13. The lithotripsy probe of claim 12, further comprising an adhesive positioned in the connecting sheath connecting the first and second sections together with the connecting sheath.

14. The lithotripsy probe of claim 12, wherein the first section and the second section are formed of respective wires.

15. The lithotripsy probe of claim 14, wherein the respective wires are NiTi wires.

16. A lithotripsy probe, the lithotripsy probe comprising:

an elongate body having a proximal end and a distal end, wherein the elongate body defines a lumen extending from the proximal end to the distal end;

first and second conductive wires positioned inside, and extending along, the lumen of the elongate body, wherein the first and second conductive wires are configured to receive an electric charge from a source positioned at the proximal end of the elongate body and generate a shockwave at a tip positioned at the distal end of the elongate body; and

a stiffening assembly positioned along the lumen of the elongate body, the stiffening assembly comprising an outer sheath of the lumen, the outer sheath comprising a multi-layer material extending from the proximal end to the distal end of the elongate body, wherein the stiffening assembly comprises a variable stiffness having a greater stiffness at the proximal end than the distal end of the elongate body.
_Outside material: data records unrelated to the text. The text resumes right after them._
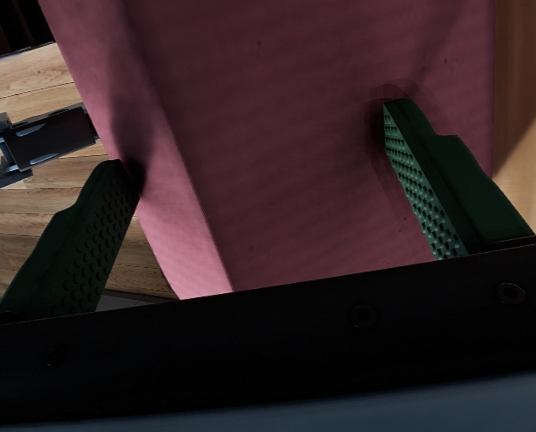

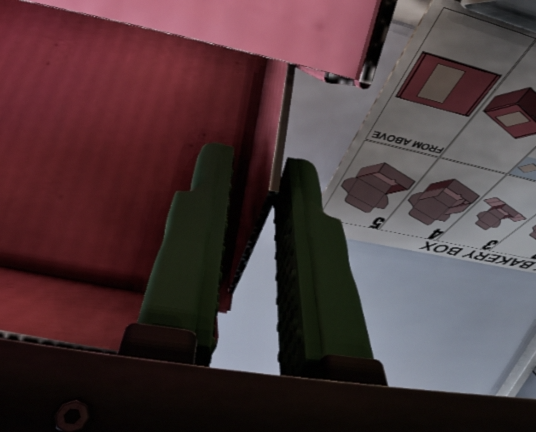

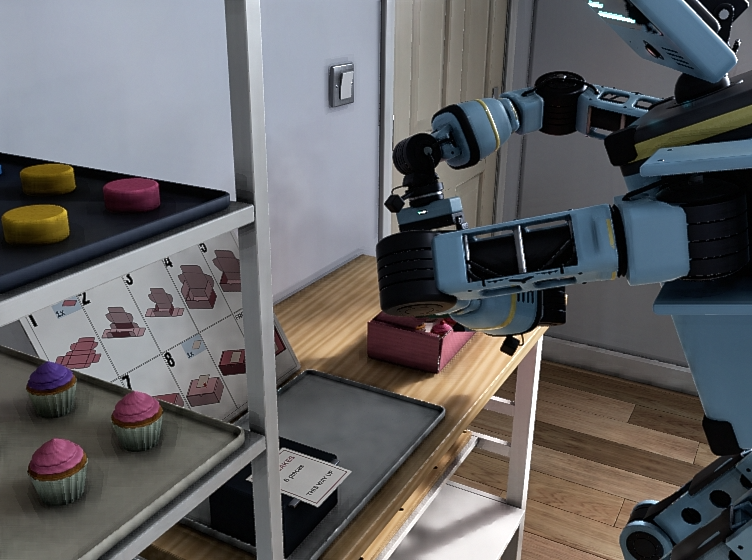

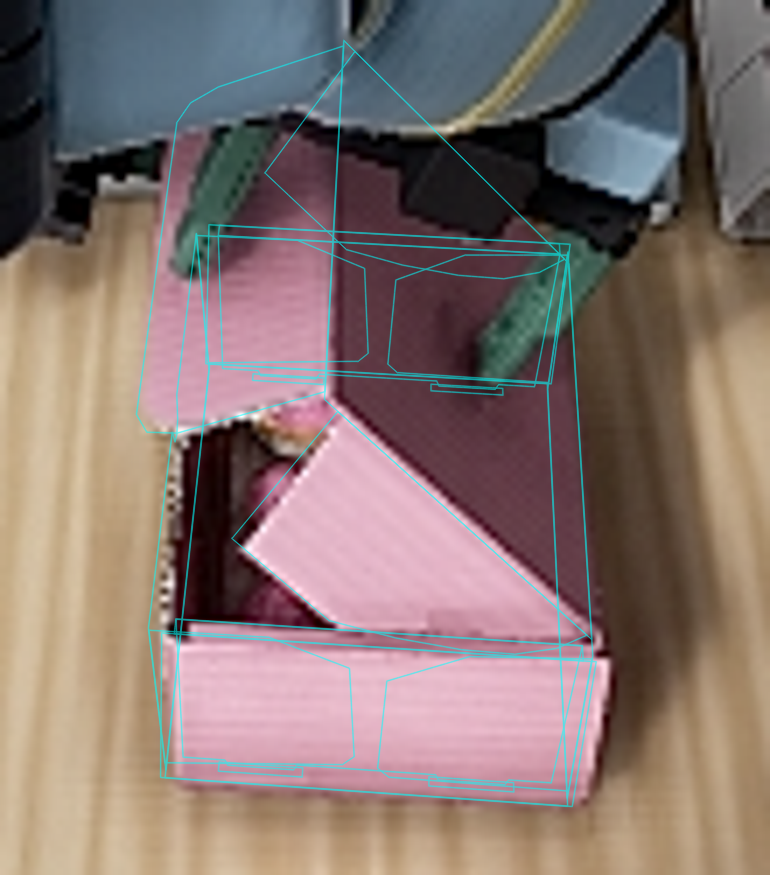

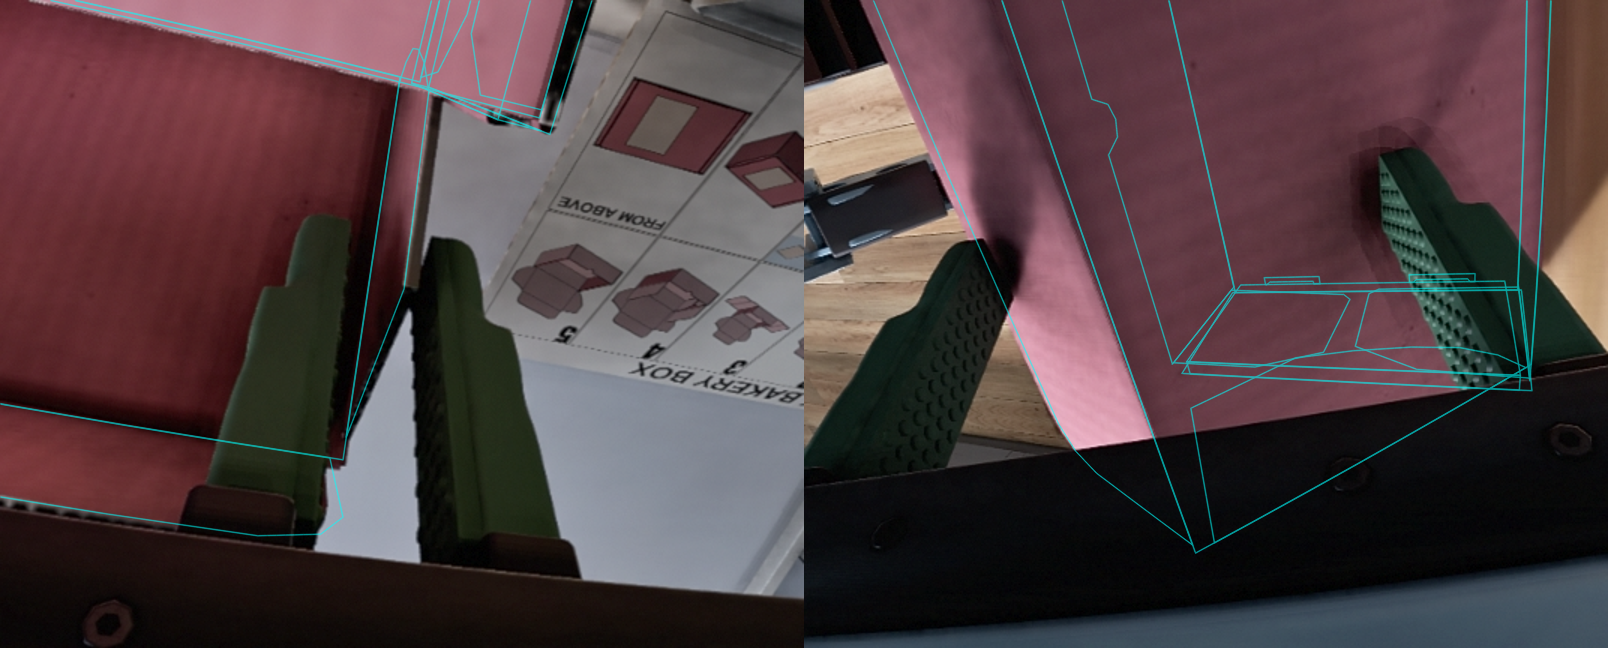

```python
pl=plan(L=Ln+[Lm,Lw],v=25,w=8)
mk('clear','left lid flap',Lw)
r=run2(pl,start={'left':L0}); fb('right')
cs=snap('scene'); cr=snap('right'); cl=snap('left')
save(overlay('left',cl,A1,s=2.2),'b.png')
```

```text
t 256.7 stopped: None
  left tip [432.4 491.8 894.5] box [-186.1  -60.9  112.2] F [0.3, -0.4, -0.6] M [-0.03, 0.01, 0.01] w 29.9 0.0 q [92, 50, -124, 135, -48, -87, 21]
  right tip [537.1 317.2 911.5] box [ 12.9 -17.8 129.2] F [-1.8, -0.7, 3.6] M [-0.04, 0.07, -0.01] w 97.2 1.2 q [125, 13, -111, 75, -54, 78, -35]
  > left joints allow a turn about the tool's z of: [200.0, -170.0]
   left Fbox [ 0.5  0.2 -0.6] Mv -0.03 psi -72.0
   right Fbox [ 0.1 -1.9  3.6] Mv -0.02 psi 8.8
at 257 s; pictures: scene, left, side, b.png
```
17. The lithotripsy probe of claim 16, wherein the multi-layer material comprises at least three layers of material and wherein one of the at least three layers comprises a braided matrix material.

18. The lithotripsy probe of claim 16, further comprising a second stiffening assembly, the second stiffening assembly positioned within the lumen of the elongate body, the stiffening assembly extending from the proximal end to the distal end of the elongate body; and

wherein the second stiffening assembly comprises a second variable stiffness having a greater stiffness at the proximal end than the distal end of the elongate body.

19. The lithotripsy probe of claim 18, wherein the second stiffening assembly further comprises:

a first section having a first outer diameter;

a second section having a second outer diameter, wherein the second outer diameter is less than the first outer diameter;

a connecting sheath positioned on, and connecting, a first end of the first section and a first end of the second section, wherein an inner diameter of the connecting sheath is substantially equal to the first outer diameter; and

wherein a modulus of elasticity of the stiffening assembly is greater at a first location along the first section than at a second location along the second section.

20. The lithotripsy probe of claim 19, wherein the first section and the second section are formed of respective wires, and further comprising an adhesive positioned in the connecting sheath connecting the respective wires together with the connecting sheath.